Produktive Nachbarschaft

Rainer Wieczorek bringt in seiner Novelle einem Beckettforscher Tuba-Töne bei

Von Willi HuntemannRSS-Newsfeed neuer Artikel von Willi Huntemann

Besprochene Bücher / Literaturhinweise

Man glaubt das Sujet hinreichend zu kennen: Ein Schriftsteller hat sich zurückgezogen, um in aller Ruhe ein geplantes Werk zu schreiben, doch wegen einer Schreibblockade oder äußerer Störquellen kommt es nicht zustande – und wir haben dafür ein Stück poetologischer Literatur über den Schreibprozess. Den komischen Archetyp dazu liefert etwa die späte Bildergeschichte von Wilhelm Busch „Balduin Bählamm, der verhinderte Dichter“ oder auch schon „Die feindlichen Nachbarn oder Die Folgen der Musik“, wo sich ein Maler und ein Musiker bekriegen. Die tragische Variante findet sich aber auch in der jüngeren deutschen Literatur als ein durchgehender Topos im Prosawerk von Thomas Bernhard, das von menschenfeindlichen Sonderlingen bevölkert ist, die mit ihren „Studien“ an ihren hohen Ansprüchen und ihrer Umgebung scheitern („Das Kalkwerk“, „Korrektur“, „Beton“). In der „Tuba-Novelle“ von Rainer Wieczorek findet dieses Sujet nun eine erfrischend neue Ausgestaltung.

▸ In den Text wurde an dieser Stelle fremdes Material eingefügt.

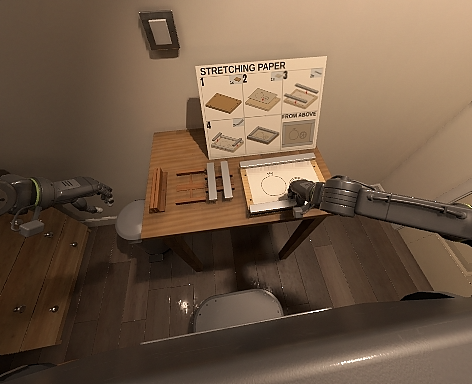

Der namenlose Protagonist hat sich in ein Haus zurückgezogen, um im Rahmen eines neunmonatigen Stipendiums einen Essay über „Beckett in Ussy“ zu verfassen, einem kleinen Ort an der Marne, wo sich der Schriftsteller in den 1950er-Jahren ein Haus bauen ließ, um ungestört schreiben zu können. Trotz gründlicher Einarbeitung in die Forschungsliteratur findet der Essayist keinen Einstieg, da ein übender Tubaspieler im Haus gegenüber die Konzentration stört. Die Schreibsituation spiegelt sich in der von Beckett, der seinerseits auch mit Störquellen zu kämpfen hatte, doch allmählich gewinnt der Essayschreiber Interesse am Tubaspiel und entdeckt, dass die ungebetene Störung produktiv wird: „Die Störung war das Gefürchtete und Gesuchte zu gleichen Teilen“. Die Musik, vom kenntnisreichen Schriftsteller intensiv wahrgenommen, weckt Kindheitserinnerungen an seinen Vater, einen Cellisten und Kirchenglockenspieler, der ebenfalls nie gestört werden wollte, als der Tubist nach Einspielübungen eine Marcello-Sonate übt, die der Vater seinerzeit auf dem Cello spielte und die der Beckettforscher nun neu für sich entdeckt.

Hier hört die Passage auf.